O que é o RBHY11? RBHY11 é o código do Rio Bravo Crédito Imobiliário High Yield Fundo de Investimento Imobiliário, um FII de papel que investe principalmente em Certificados de Recebíveis Imobiliários (CRIs) com perfil high yield. Está classificado no setor de Títulos e Valores Mobiliários e é voltado a investidores em geral.
Qual o dividend yield do RBHY11? Na última atualização registrada, o dividend yield aparecia próximo de 16,88%, com acumulado de 15,48% em doze meses. Os dados classificam esse yield como elevado e atípico, o que sugere que parte da rentabilidade pode estar ligada a eventos não recorrentes. Trata-se de uma referência de um momento específico, não de um valor permanente.

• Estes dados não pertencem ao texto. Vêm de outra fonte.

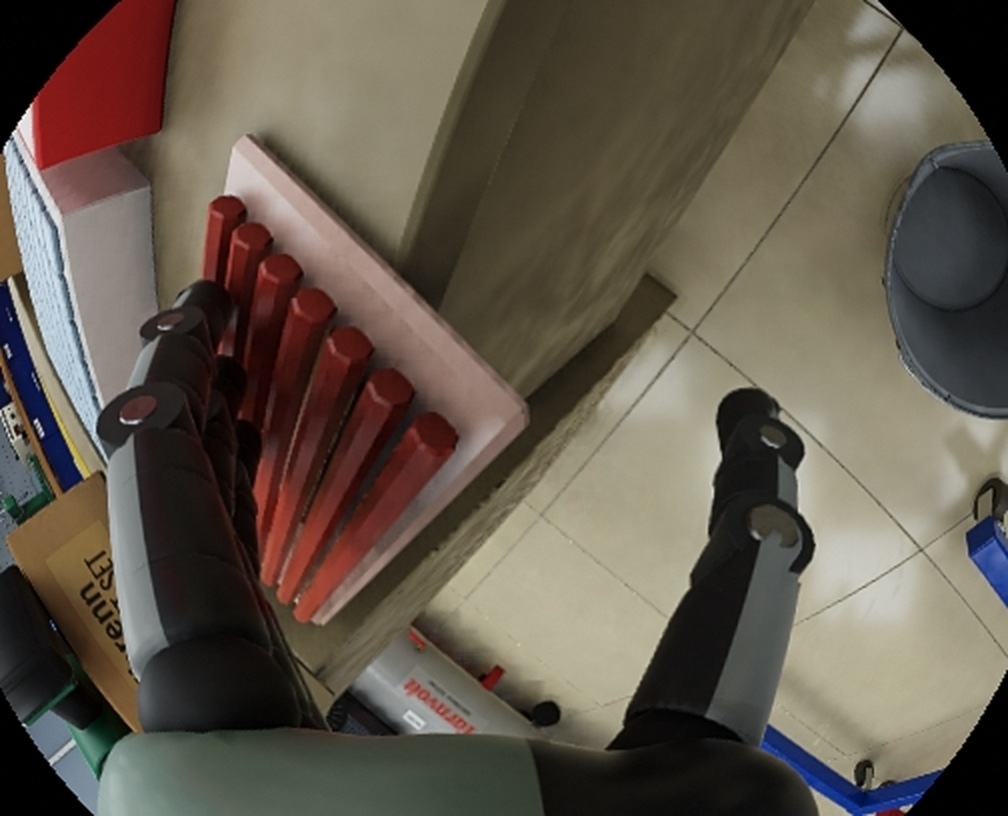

O que significa o P/VP de 0,81 do RBHY11? Um P/VP de 0,81 indica que a cota era negociada a 81% do seu valor patrimonial contábil na última atualização, ou seja, com desconto frente ao patrimônio. Esse número reflete o equilíbrio entre preço de mercado e valor patrimonial e cabe ao investidor interpretar seu significado dentro do contexto do fundo.
Por que a liquidez do RBHY11 é considerada baixa? A liquidez é classificada como baixa porque o volume médio negociado registrado fica na faixa de R$ 19,5 mil, valor reduzido se comparado a fundos maiores. Liquidez baixa pode resultar em maior diferença entre preços de compra e venda e em dificuldade para movimentar volumes maiores sem afetar a cotação.
Desde quando o RBHY11 está em funcionamento? O fundo entrou em funcionamento em 16 de dezembro de 2020, somando aproximadamente 5,5 anos de histórico até a última atualização registrada. Esse período abrange diferentes ciclos de juros e inflação na economia brasileira.
Atualização
Dados consultados em 19/07/2026 nas fontes públicas citadas. Cotações e indicadores estão sujeitos a defasagem conforme a periodicidade de cada fonte.
Ativos do mesmo setor
Outros ativos do segmento Títulos e Valores Mobiliários, para comparação:
Conteúdo informativo. Não constitui recomendação de investimento.